Houses were paperclips and she fit inside an envelope.  Sky stormed compulsively, unyieldingly.  Piercing cacophony bent around alleyways into and out of her ear canals.  Eventually, everything was engulfed in flames.
I went back inside and locked the door.  It was cooler and darker than it had been moments earlier.  The air was electric and poetry began to radiate throughout the house, increasing in intensity inside of the kitchen.  Bloop, bloop bloop. Bloop, bloop bloop.  The faucet was leaking.  I pulled a bowl out of the cabinet and put it in the sink.  Bop, bop bop.  Bop, bop bop.  Percussive brass escaped the refrigerator.  Booooom, booooom, booooom.  Bop, bop bop.  Booooom, booooom, booooom.  I opened up the oven and pulled out my violin, sizzling as I touched the bow to the strings.  Wailing and whooshing  in tune with the airwaves, the sound of the fiddle melted the provolone. 

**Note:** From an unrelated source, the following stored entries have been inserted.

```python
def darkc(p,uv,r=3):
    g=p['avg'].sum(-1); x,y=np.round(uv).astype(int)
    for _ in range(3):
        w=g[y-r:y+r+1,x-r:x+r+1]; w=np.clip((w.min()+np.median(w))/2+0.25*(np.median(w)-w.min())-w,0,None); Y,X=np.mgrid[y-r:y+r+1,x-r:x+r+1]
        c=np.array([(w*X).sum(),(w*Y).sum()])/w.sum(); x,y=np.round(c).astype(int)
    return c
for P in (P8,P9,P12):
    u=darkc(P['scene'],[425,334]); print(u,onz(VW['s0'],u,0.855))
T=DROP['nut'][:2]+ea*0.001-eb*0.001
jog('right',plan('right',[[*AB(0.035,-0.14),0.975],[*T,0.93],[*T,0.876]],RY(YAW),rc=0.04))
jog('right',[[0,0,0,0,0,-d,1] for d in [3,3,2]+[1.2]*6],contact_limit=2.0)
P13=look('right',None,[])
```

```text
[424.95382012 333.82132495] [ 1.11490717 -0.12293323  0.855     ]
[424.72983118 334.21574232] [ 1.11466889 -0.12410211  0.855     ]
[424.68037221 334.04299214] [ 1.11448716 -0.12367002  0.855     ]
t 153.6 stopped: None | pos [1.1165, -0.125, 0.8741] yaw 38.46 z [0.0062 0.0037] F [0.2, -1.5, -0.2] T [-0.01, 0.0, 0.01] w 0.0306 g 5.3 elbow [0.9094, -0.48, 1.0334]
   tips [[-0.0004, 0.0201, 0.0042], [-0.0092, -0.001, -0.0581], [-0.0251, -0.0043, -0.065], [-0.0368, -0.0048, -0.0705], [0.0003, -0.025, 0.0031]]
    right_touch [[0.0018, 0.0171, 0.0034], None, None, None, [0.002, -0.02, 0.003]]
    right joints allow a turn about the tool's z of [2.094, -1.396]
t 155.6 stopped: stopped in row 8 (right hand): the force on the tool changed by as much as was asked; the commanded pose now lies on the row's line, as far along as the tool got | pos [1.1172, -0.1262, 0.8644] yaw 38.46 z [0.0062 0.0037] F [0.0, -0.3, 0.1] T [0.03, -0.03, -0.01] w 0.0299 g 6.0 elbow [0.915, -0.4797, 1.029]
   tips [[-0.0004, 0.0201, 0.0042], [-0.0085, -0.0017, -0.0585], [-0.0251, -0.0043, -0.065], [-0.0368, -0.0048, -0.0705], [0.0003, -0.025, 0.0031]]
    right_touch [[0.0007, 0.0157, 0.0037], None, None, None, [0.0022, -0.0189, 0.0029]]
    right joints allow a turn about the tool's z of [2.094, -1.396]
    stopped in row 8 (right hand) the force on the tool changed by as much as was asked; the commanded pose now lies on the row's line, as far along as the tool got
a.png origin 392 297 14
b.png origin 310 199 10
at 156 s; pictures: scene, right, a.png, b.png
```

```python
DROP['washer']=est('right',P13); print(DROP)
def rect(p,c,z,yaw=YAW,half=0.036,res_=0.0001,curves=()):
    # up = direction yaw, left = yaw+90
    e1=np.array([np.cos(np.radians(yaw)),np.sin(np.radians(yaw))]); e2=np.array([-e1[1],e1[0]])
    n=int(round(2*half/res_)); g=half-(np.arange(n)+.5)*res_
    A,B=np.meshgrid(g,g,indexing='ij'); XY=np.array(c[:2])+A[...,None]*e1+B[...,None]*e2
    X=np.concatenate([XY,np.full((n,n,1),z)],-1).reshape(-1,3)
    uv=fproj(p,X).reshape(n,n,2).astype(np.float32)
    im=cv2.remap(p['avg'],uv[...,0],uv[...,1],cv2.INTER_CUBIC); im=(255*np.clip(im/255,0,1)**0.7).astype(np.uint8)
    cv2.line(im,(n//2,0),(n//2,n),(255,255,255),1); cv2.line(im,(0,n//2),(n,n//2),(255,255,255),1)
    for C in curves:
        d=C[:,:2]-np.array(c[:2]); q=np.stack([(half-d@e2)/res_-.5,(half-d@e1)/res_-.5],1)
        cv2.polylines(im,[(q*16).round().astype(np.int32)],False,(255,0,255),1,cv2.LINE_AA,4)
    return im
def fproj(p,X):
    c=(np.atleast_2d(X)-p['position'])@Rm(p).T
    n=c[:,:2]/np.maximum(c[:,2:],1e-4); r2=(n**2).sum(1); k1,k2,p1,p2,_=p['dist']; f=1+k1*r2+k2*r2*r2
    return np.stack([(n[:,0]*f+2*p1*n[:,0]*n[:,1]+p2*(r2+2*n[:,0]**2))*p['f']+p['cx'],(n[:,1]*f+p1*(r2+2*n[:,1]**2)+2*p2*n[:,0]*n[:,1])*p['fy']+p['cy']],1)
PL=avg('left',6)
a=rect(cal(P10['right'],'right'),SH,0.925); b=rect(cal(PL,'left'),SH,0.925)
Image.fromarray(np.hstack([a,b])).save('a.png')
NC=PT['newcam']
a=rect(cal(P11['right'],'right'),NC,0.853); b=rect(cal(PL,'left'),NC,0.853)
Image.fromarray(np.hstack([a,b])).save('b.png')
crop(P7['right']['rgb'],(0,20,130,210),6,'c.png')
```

Woman:  Uh… I’m sorry to hear that.
Man:  What are you talking about?
Woman:  (confused look)
Beat.
Woman:  I’m sorry that your life is falling apart.
Man:  Is this some kind of a joke or something?

                There’s no need to retrace your steps.  Do I have to spell this out for you?  There is no story here.  Turn around right now and concentrate on what you see.  What is happening?  That is the only meaning you will find.

And then I remembered – the bowl overflowing, I placed on the floor.